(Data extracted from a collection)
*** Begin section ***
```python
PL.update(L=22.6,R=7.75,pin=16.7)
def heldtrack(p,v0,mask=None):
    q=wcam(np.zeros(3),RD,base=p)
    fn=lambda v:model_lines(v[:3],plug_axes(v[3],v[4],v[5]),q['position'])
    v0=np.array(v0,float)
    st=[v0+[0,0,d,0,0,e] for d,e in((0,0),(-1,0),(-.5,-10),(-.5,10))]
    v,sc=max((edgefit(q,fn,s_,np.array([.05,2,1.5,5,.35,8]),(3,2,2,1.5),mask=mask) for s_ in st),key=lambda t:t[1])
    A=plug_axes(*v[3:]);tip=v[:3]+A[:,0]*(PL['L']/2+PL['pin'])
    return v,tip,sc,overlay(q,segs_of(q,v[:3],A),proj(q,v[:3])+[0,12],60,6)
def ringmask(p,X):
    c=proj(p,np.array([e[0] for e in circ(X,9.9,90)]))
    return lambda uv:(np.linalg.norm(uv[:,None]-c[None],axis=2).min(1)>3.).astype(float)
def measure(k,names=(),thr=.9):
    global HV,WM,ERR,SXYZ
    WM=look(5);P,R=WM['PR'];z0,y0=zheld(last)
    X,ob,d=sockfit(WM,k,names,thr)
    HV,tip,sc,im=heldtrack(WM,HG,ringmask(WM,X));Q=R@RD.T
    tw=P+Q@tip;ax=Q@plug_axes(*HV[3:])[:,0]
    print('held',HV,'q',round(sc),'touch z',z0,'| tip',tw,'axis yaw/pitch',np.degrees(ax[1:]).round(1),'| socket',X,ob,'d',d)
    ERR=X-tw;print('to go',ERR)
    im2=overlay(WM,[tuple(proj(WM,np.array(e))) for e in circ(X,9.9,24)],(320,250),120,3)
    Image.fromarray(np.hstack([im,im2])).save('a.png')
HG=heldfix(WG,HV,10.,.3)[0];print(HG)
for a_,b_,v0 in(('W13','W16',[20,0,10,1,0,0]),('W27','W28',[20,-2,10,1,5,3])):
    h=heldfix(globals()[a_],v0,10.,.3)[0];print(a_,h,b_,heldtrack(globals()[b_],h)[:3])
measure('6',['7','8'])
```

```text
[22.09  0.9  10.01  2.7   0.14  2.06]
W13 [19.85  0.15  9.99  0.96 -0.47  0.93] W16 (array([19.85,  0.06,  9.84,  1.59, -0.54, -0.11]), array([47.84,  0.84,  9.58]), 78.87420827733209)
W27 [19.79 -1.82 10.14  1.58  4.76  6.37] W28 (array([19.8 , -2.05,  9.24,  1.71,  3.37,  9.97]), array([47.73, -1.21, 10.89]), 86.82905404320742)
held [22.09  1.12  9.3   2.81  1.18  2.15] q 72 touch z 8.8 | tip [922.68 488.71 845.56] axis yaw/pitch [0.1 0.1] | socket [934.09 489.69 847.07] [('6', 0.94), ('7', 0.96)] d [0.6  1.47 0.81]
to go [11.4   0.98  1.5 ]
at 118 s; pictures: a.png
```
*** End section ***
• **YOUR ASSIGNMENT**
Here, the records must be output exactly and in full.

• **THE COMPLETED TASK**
```python
PL.update(L=22.6,R=7.75,pin=16.7)
def heldtrack(p,v0,mask=None):
    q=wcam(np.zeros(3),RD,base=p)
    fn=lambda v:model_lines(v[:3],plug_axes(v[3],v[4],v[5]),q['position'])
    v0=np.array(v0,float)
    st=[v0+[0,0,d,0,0,e] for d,e in((0,0),(-1,0),(-.5,-10),(-.5,10))]
    v,sc=max((edgefit(q,fn,s_,np.array([.05,2,1.5,5,.35,8]),(3,2,2,1.5),mask=mask) for s_ in st),key=lambda t:t[1])
    A=plug_axes(*v[3:]);tip=v[:3]+A[:,0]*(PL['L']/2+PL['pin'])
    return v,tip,sc,overlay(q,segs_of(q,v[:3],A),proj(q,v[:3])+[0,12],60,6)
def ringmask(p,X):
    c=proj(p,np.array([e[0] for e in circ(X,9.9,90)]))
    return lambda uv:(np.linalg.norm(uv[:,None]-c[None],axis=2).min(1)>3.).astype(float)
def measure(k,names=(),thr=.9):
    global HV,WM,ERR,SXYZ
    WM=look(5);P,R=WM['PR'];z0,y0=zheld(last)
    X,ob,d=sockfit(WM,k,names,thr)
    HV,tip,sc,im=heldtrack(WM,HG,ringmask(WM,X));Q=R@RD.T
    tw=P+Q@tip;ax=Q@plug_axes(*HV[3:])[:,0]
    print('held',HV,'q',round(sc),'touch z',z0,'| tip',tw,'axis yaw/pitch',np.degrees(ax[1:]).round(1),'| socket',X,ob,'d',d)
    ERR=X-tw;print('to go',ERR)
    im2=overlay(WM,[tuple(proj(WM,np.array(e))) for e in circ(X,9.9,24)],(320,250),120,3)
    Image.fromarray(np.hstack([im,im2])).save('a.png')
HG=heldfix(WG,HV,10.,.3)[0];print(HG)
for a_,b_,v0 in(('W13','W16',[20,0,10,1,0,0]),('W27','W28',[20,-2,10,1,5,3])):
    h=heldfix(globals()[a_],v0,10.,.3)[0];print(a_,h,b_,heldtrack(globals()[b_],h)[:3])
measure('6',['7','8'])
```

```text
[22.09  0.9  10.01  2.7   0.14  2.06]
W13 [19.85  0.15  9.99  0.96 -0.47  0.93] W16 (array([19.85,  0.06,  9.84,  1.59, -0.54, -0.11]), array([47.84,  0.84,  9.58]), 78.87420827733209)
W27 [19.79 -1.82 10.14  1.58  4.76  6.37] W28 (array([19.8 , -2.05,  9.24,  1.71,  3.37,  9.97]), array([47.73, -1.21, 10.89]), 86.82905404320742)
held [22.09  1.12  9.3   2.81  1.18  2.15] q 72 touch z 8.8 | tip [922.68 488.71 845.56] axis yaw/pitch [0.1 0.1] | socket [934.09 489.69 847.07] [('6', 0.94), ('7', 0.96)] d [0.6  1.47 0.81]
to go [11.4   0.98  1.5 ]
at 118 s; pictures: a.png
```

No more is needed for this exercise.